Game addiction isn't so bad. The Valentine Forums are still interesting, if not as crazy as they've always been. Lore-spinning is slow, but steady. My own writing I've neglected, but what's to tell? Whole lotta waiting. Same with the music. Though I recently reconnected the electric guitar and have been having a little amusement with it.
The gnat was supposed to die. What gives?

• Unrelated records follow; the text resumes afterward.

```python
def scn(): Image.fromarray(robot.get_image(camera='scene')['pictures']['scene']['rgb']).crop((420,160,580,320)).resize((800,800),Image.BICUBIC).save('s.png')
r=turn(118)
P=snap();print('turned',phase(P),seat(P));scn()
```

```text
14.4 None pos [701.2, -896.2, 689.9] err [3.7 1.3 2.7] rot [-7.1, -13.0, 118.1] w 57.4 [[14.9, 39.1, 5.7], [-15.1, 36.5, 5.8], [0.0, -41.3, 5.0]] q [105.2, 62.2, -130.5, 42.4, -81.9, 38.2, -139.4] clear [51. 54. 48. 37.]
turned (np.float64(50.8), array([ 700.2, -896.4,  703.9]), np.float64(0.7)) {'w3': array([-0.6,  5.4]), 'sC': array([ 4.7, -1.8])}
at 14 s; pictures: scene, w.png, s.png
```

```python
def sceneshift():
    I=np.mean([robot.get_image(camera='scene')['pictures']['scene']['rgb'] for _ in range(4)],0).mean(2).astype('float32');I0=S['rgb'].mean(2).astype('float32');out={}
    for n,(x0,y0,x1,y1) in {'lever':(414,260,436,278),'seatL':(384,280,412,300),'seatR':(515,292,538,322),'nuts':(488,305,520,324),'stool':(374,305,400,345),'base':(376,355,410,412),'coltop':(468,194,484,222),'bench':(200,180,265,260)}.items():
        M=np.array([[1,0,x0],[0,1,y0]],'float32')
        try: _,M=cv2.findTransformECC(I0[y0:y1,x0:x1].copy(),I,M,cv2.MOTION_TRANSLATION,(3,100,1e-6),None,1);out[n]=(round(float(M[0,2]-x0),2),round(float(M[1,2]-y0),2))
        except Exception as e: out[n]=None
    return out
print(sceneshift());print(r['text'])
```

Hope the 'rents are enjoying themselves.
Sunday, 21 June 2009
-
"And amongst other weird yet not-completely surprising shit, the Internet will cease to be free in f
http://blogs.zdnet.com/BTL/?p=19552
Additionally in a bit of brevity:
I am addicted to the Sims 3, still nocturnal, still single (kickass!), and skipped a couple parties I was invited to by mild mid-range friends...I've "borrowed" the sister's former iPod Nano she was intending to pass on to the Dad on account of Father's Day (disregarding that he'd never really use it much) and her having getting that iPod Touch sometime ago (though then she would've preferred that tablet computer or whatever for that contest thing)...currently listening to it with about two or so GB to spare, Elvis into Fleetwood Mac. Volume leveling still remains a slight irritance. Creativity remains to go, needs a kick that I'm lacking a bit, in either things to do Platonically (is that the right word?) or fantasy-wise, though the bit with TVE's gamelore devising goes on as it is. Musically, considering mixing together a couple guitar tracks to make a cover of Cat's Cradle by Harry Chaplin, though along with anything else to do with me recorded (i.e., Granados' Playera/Andalusia, the Gillock New Orleans medley) that remains to be done.
But life's all right. And the sun came out from behind the clouds. Finally.